Plan A, or Operation Protect Mueller, hasn’t panned out well. Although the Senate Judiciary Committee passed a bill on a 14-7 vote that would in essence turn the special counsel position into a civil-service job, Mitch McConnell refuses to bring it to the Senate floor. Not only will Trump not sign it, McConnell argues, the House won’t bother to vote on it, much less pass it, and it’s unconstitutional to boot.
Hence, as NBC reports, Plan B:
If Congress can’t protect special counsel Robert Mueller’s job, perhaps it can protect his work.
That’s the thinking among several lawmakers on Capitol Hill, who are discussing ways to safeguard the special counsel’s investigation into possible ties between the Trump 2016 campaign and Russia amid President Donald Trump’s escalating attacks. …
According to three people briefed on the discussions, ideas include: Requiring that Congress receive Mueller’s final report; allowing Mueller, in the event he is fired, to release his findings publicly; or allowing him to resign and release his work if he feels his investigation is being improperly stifled.
The effort builds on one Republican-sponsored provision included in the original bill, the so-called Special Counsel Independence and Integrity Act, a compromise measure from Republican Sens.
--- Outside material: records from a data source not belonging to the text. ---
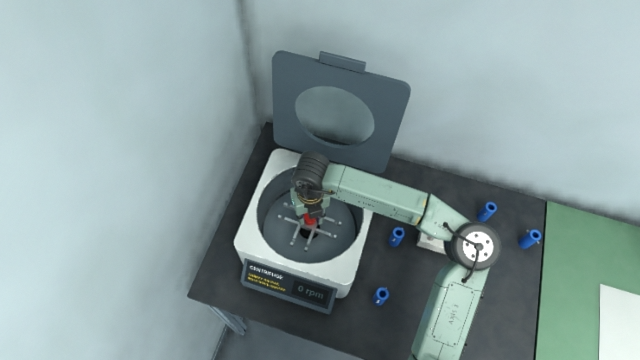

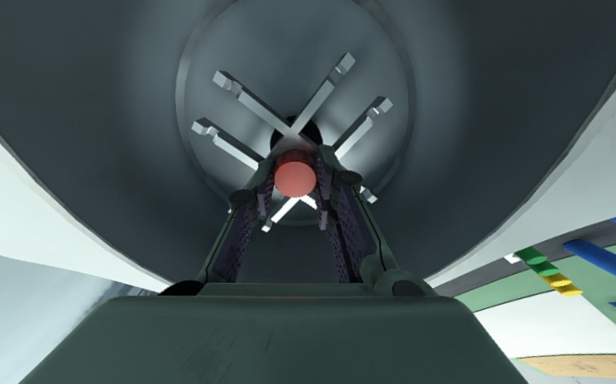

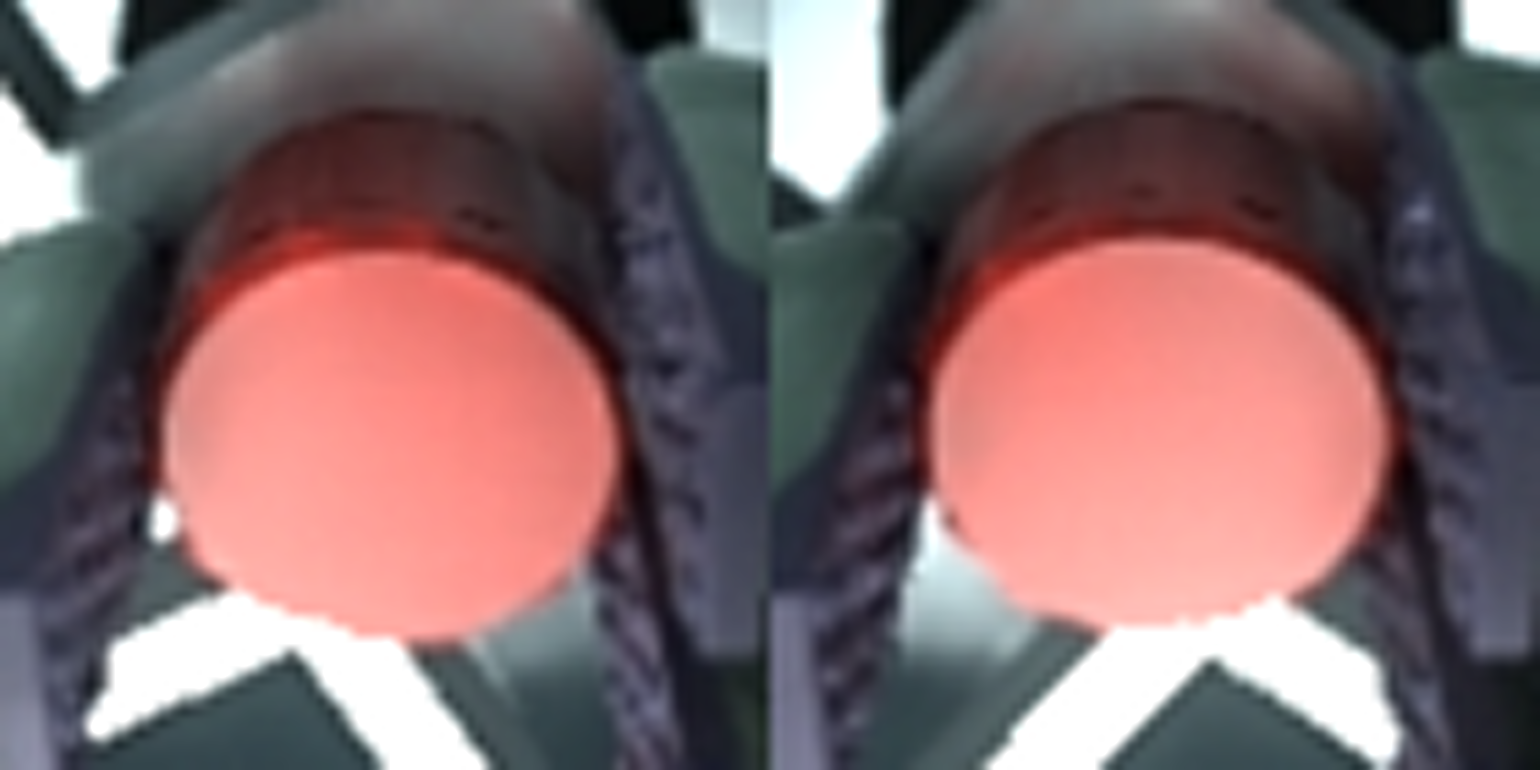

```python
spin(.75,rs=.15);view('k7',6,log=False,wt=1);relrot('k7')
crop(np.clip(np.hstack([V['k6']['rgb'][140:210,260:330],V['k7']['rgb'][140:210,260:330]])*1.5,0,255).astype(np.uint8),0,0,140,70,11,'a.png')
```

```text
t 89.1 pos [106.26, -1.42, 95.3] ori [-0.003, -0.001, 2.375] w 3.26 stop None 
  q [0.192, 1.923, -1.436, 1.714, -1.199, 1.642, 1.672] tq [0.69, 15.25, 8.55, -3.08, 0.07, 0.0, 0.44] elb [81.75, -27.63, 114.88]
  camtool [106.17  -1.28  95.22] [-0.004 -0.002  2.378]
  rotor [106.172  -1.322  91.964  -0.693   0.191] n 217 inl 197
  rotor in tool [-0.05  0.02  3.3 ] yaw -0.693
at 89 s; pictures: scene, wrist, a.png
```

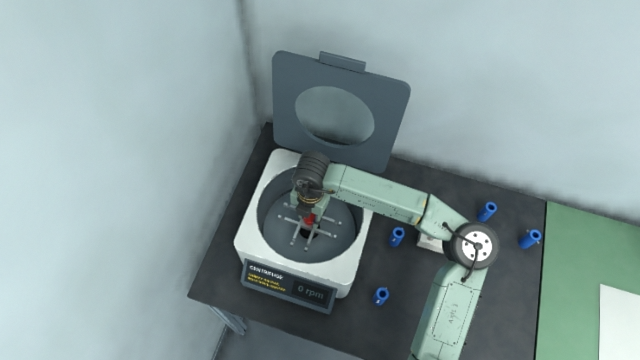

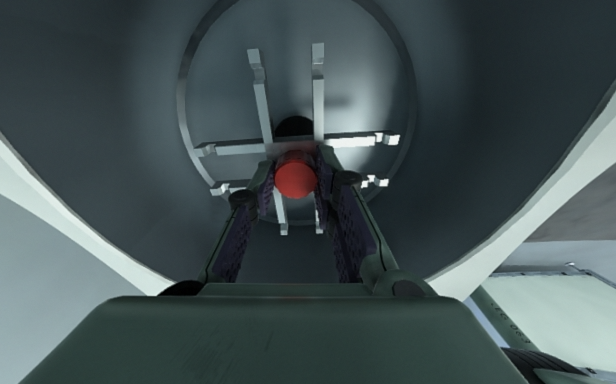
Lindsey Graham of South Carolina and Thom Tillis of North Carolina and Democrats Chris Coons of Delaware and Cory Booker of New Jersey.
At least Plan B has fewer constitutional issues than Plan A. The president has plenary authority to terminate executive branch appointees, and doesn’t need to show cause. As I pointed out more than once, the problem with special counsels is a lack of accountability, not an overabundance of it. Attempting to removing even more accountability makes the problem worse, even if one believes that any specific special counsel might have enough integrity to avoid the necessity of oversight.
This effort falls better into Congress’ legitimate oversight role over the executive branch. The special counsel exists as a function within the Department of Justice, and Congress can require the DoJ to turn over its internal materials, subpoenaing them if necessary. That makes this bill a bit redundant, as Congress could simply subpoena the Mueller report or his work in progress after a firing as it is. Redundancy isn’t a constitutional defect, though, nor an inordinate power grab.
However, this still dances all around the core problem, which is that Mueller’s doing the job that Congress should have been doing all along. The special counsel was unnecessary in two different ways. First, there was not a specific crime alleged, and even if a conflict existed in pursuing an investigation of a crime, there shouldn’t have been a special counsel appointed until a specific crime could be established — and not just a process crime, such as obstruction due to false statements by peripheral characters. Second, Congress has the constitutional authority and duty to provide oversight over the executive, and the proper remedy to high crimes and misdemeanors uncovered in those probes is either impeachment and removal or censure — not a grand jury.
That’s water under the bridge, though, so we’re left with Plan B. Could it pass both the House and Senate? Probably, assuming McConnell and Paul Ryan allow it to come to a vote on their respective floors, but Donald Trump is still likely to veto it. If Congress wants to move the probe outside of Trump’s purview, then they should do their jobs rather than demand that the DoJ outsource it to unaccountable roving prosecutors.